Bertahun-tahun kisah tersebut berulang. Aktivis baru yang menjadi martir, penyebar kabar yang dikejar, hingga buruh yang diburu, semuanya masih terulang terus-menerus.
Selama aku tertangkap dan dibebaskan, aku sering menemukan sang prajurit tegap yang ditugaskan. Mereka memang keliru dan seringkali hanya bisa meniru.
Terlepas dari itu semua, ada gerombolan yang memang tidak jarang mengambil panggung dalam setiap gerakan.
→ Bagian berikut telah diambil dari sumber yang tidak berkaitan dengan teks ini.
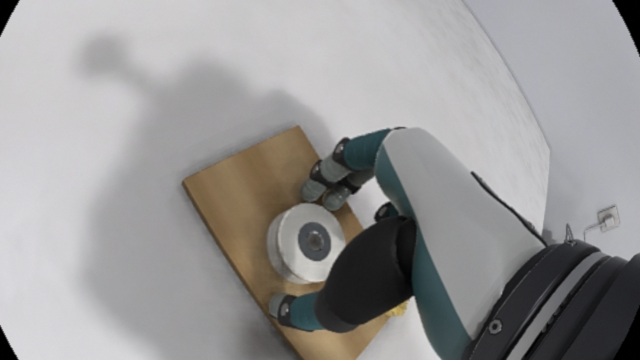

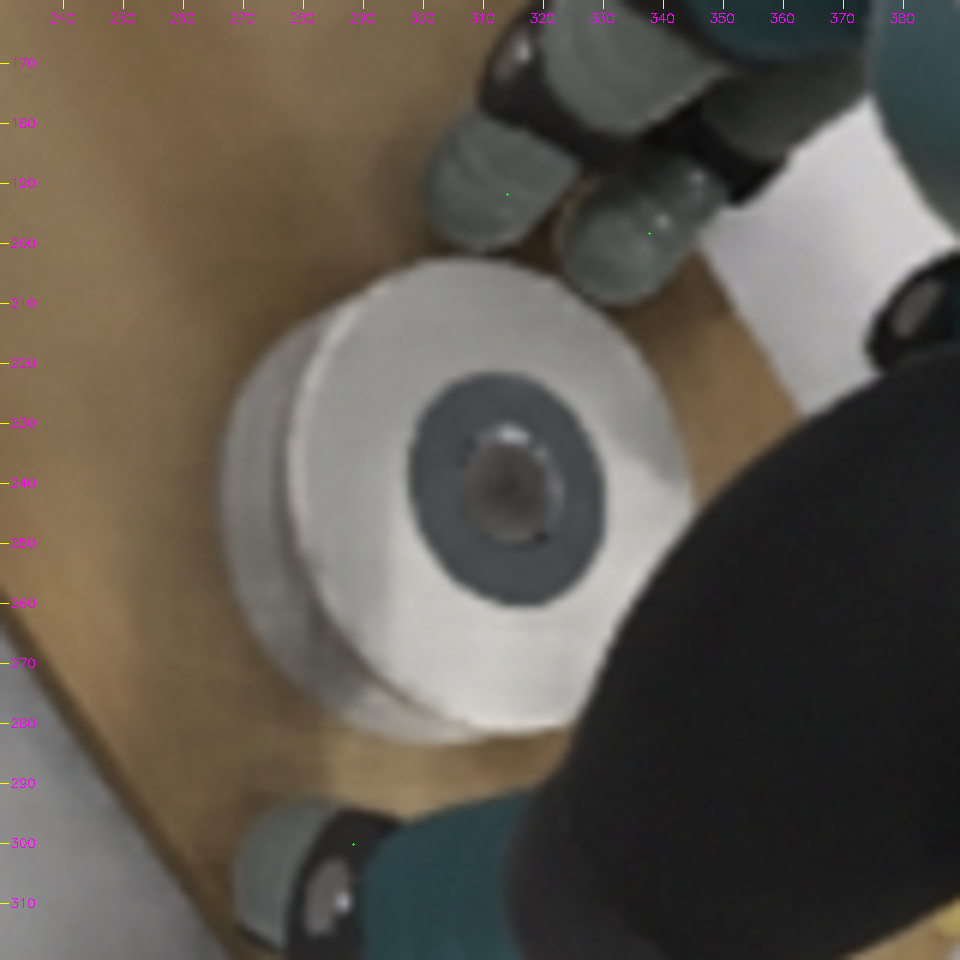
Sebetulnya, bukan kali pertama aku menyaksikan dan merasakan kehadiran mereka.
Dalam nama tahta, kuasa, dan harta, mereka bergerak bagai prajurit keluar barak yang berharap kenaikan pangkat dan hak.
Tetapi tidak pernah sekalipun dalam hidupku aku membayangkan menjabat tangan mereka. Paling tidak aku akan keluar barisan ketika menyadari kehadiran gerombolan yang demikian.
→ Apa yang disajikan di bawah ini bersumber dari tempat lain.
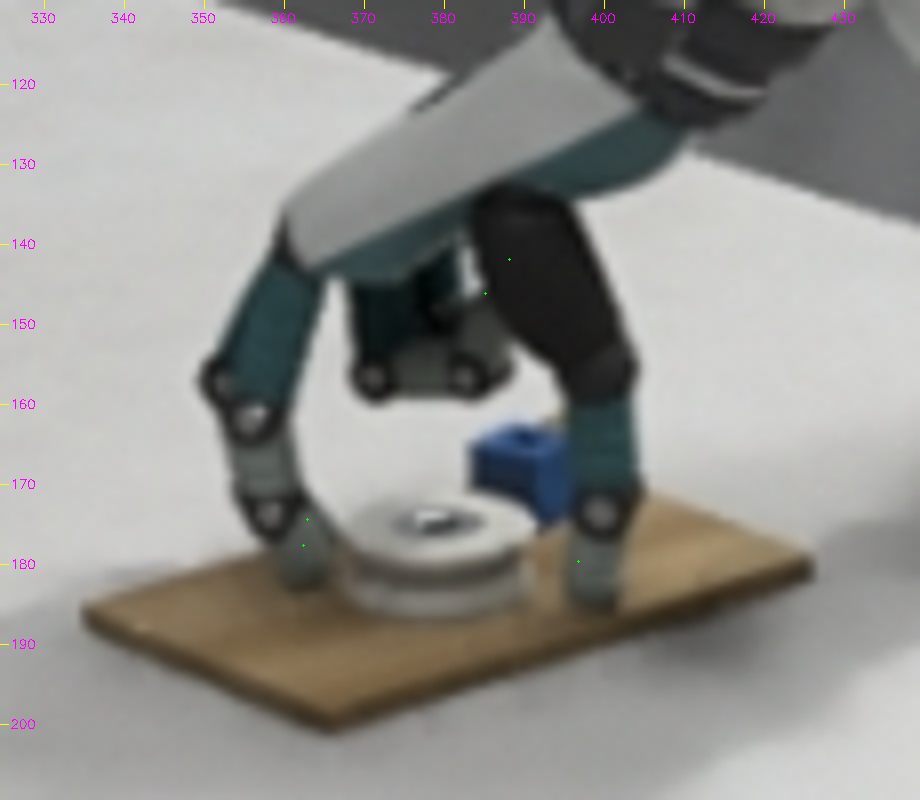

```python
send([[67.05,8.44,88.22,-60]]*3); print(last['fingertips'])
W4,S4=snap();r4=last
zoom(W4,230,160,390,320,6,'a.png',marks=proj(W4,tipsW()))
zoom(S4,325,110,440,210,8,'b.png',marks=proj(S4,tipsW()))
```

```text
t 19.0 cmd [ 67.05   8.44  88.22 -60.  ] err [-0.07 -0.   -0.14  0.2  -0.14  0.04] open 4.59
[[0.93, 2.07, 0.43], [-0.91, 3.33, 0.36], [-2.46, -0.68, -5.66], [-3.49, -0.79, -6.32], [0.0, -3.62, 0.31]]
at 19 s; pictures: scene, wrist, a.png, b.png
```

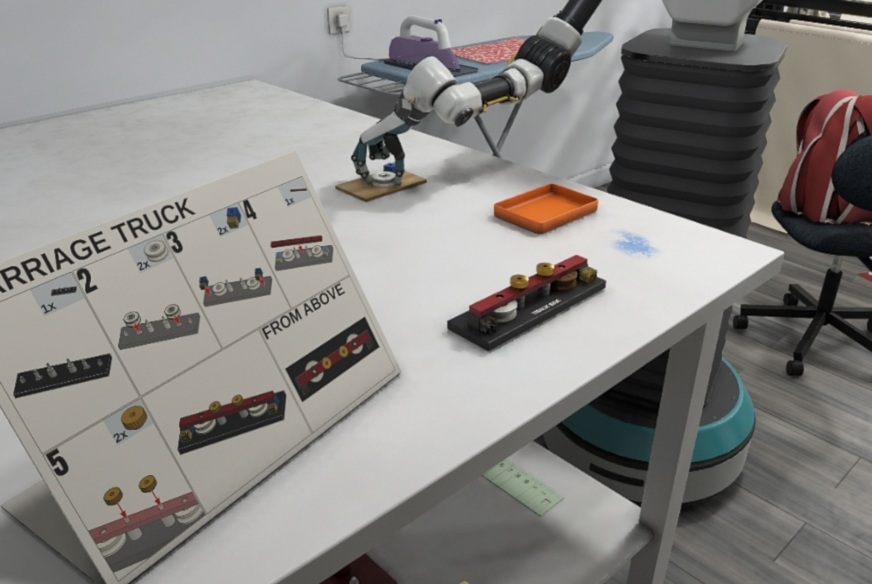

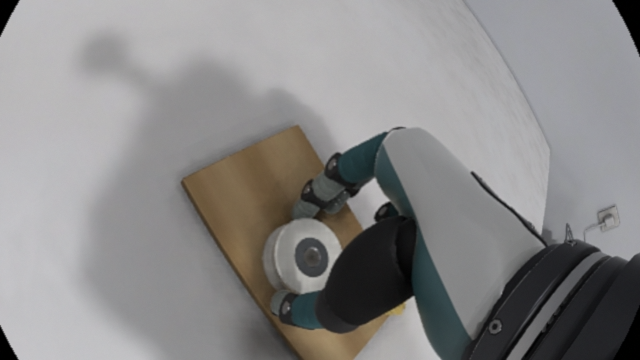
Demi ketentuan perkuliahan, aku terpaksa berjabat dengan korporat bangsat yang bersiasat. Belakangan aku bahkan belum menyadari kebangsatan ini yang tentu tidak masuk perjanjian.
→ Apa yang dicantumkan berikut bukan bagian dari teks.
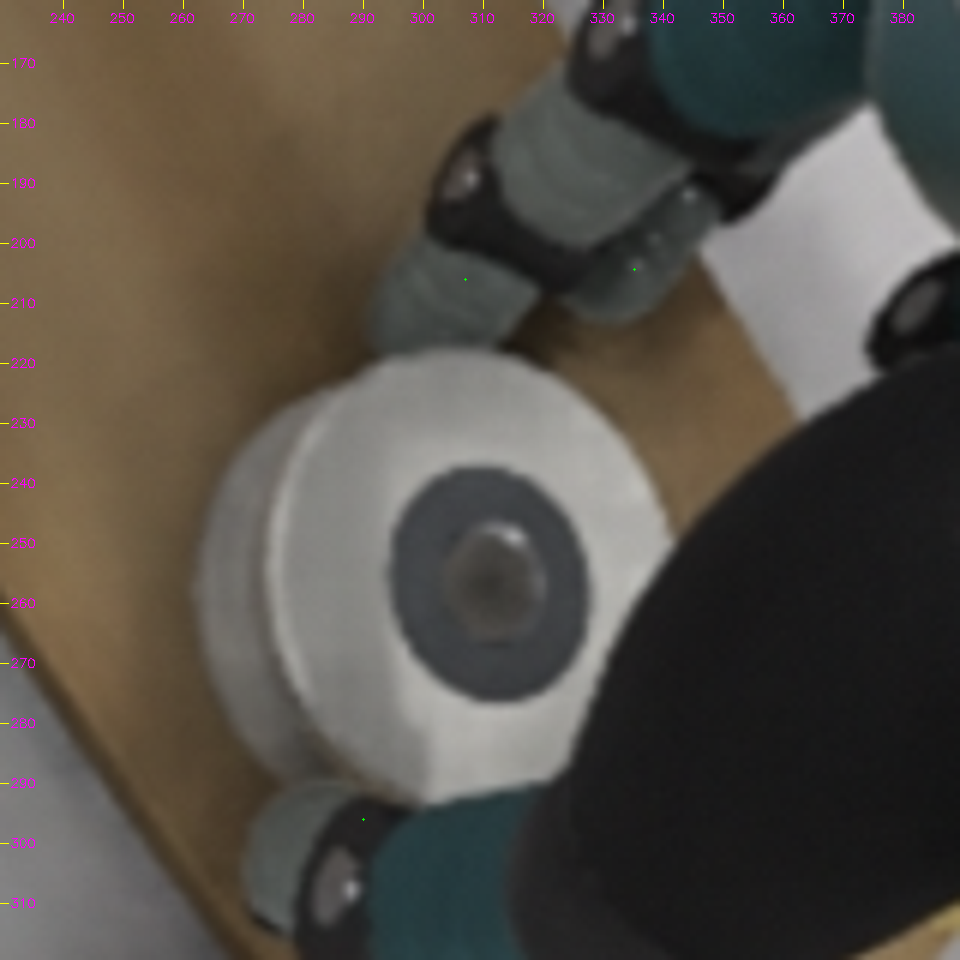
Politik yang bermedia atau media yang berpolitik, aku kesulitan memahami situasi di lingkunganku dalam mencari pengalaman. Hari ke hari kupenuhi dengan kutukan media-media yang berafiliasi dengan kepentingan lain yang lebih besar.
Menjadi penyiar kabar ternyata bukanlah sekadar menyebarkan kebenaran. Ia mempelajari kebenaran itu sendiri untuk diatur dan dijadikan kabar yang bermahar.
Beberapa kali untuk mencoba mengolahnya dengan hina, aku menurunkan standar idealisku dengan menjadi populis trendi. Harapanku tidak banyak, untuk menghasilkan sekadar kabar yang masih memihak meskipun harus memikirkan jumlah peminat sebagai indikator.
Semakin larut, aku justru dipaksa terampil dalam membuat kail. Ini bukan lagi kebenaran, melainkan nelayan yang memburu ikan. Ketika ikan memakan umpan, yang ada di atasnya hanyalah penipuan yang tak memiliki kesamaan dengan gambaran umpan.
Ekonomi, Politik, dan Media memang merupakan tiga pilar yang berkesinambungan. Seperti tiga kali usulan kabarku ditolak pimpinan, ketiganya bukan tanpa sebab.